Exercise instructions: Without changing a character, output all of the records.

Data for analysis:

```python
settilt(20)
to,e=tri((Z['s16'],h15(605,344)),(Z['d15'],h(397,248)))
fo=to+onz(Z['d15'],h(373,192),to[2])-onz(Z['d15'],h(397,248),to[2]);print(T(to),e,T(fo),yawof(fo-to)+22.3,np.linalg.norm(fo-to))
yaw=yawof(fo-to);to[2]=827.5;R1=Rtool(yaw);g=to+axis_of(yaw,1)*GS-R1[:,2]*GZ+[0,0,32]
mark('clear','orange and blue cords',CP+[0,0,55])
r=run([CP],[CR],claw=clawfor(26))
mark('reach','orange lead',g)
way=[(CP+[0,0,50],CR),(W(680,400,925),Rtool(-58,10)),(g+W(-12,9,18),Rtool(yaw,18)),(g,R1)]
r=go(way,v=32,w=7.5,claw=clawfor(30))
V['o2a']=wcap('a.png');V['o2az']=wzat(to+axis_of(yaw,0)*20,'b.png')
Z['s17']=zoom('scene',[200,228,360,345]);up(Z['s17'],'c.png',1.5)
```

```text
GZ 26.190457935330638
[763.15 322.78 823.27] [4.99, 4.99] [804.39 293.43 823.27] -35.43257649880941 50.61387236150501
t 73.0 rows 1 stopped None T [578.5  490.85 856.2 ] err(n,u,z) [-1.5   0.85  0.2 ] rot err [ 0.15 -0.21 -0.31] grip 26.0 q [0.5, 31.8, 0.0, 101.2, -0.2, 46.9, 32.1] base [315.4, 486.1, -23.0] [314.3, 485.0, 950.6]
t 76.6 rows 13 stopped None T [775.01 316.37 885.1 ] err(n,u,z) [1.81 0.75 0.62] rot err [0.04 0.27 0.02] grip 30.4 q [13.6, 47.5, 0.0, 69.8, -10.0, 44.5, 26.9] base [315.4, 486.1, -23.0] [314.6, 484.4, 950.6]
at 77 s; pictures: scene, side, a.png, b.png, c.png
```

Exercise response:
```python
settilt(20)
to,e=tri((Z['s16'],h15(605,344)),(Z['d15'],h(397,248)))
fo=to+onz(Z['d15'],h(373,192),to[2])-onz(Z['d15'],h(397,248),to[2]);print(T(to),e,T(fo),yawof(fo-to)+22.3,np.linalg.norm(fo-to))
yaw=yawof(fo-to);to[2]=827.5;R1=Rtool(yaw);g=to+axis_of(yaw,1)*GS-R1[:,2]*GZ+[0,0,32]
mark('clear','orange and blue cords',CP+[0,0,55])
r=run([CP],[CR],claw=clawfor(26))
mark('reach','orange lead',g)
way=[(CP+[0,0,50],CR),(W(680,400,925),Rtool(-58,10)),(g+W(-12,9,18),Rtool(yaw,18)),(g,R1)]
r=go(way,v=32,w=7.5,claw=clawfor(30))
V['o2a']=wcap('a.png');V['o2az']=wzat(to+axis_of(yaw,0)*20,'b.png')
Z['s17']=zoom('scene',[200,228,360,345]);up(Z['s17'],'c.png',1.5)
```

```text
GZ 26.190457935330638
[763.15 322.78 823.27] [4.99, 4.99] [804.39 293.43 823.27] -35.43257649880941 50.61387236150501
t 73.0 rows 1 stopped None T [578.5  490.85 856.2 ] err(n,u,z) [-1.5   0.85  0.2 ] rot err [ 0.15 -0.21 -0.31] grip 26.0 q [0.5, 31.8, 0.0, 101.2, -0.2, 46.9, 32.1] base [315.4, 486.1, -23.0] [314.3, 485.0, 950.6]
t 76.6 rows 13 stopped None T [775.01 316.37 885.1 ] err(n,u,z) [1.81 0.75 0.62] rot err [0.04 0.27 0.02] grip 30.4 q [13.6, 47.5, 0.0, 69.8, -10.0, 44.5, 26.9] base [315.4, 486.1, -23.0] [314.6, 484.4, 950.6]
at 77 s; pictures: scene, side, a.png, b.png, c.png
```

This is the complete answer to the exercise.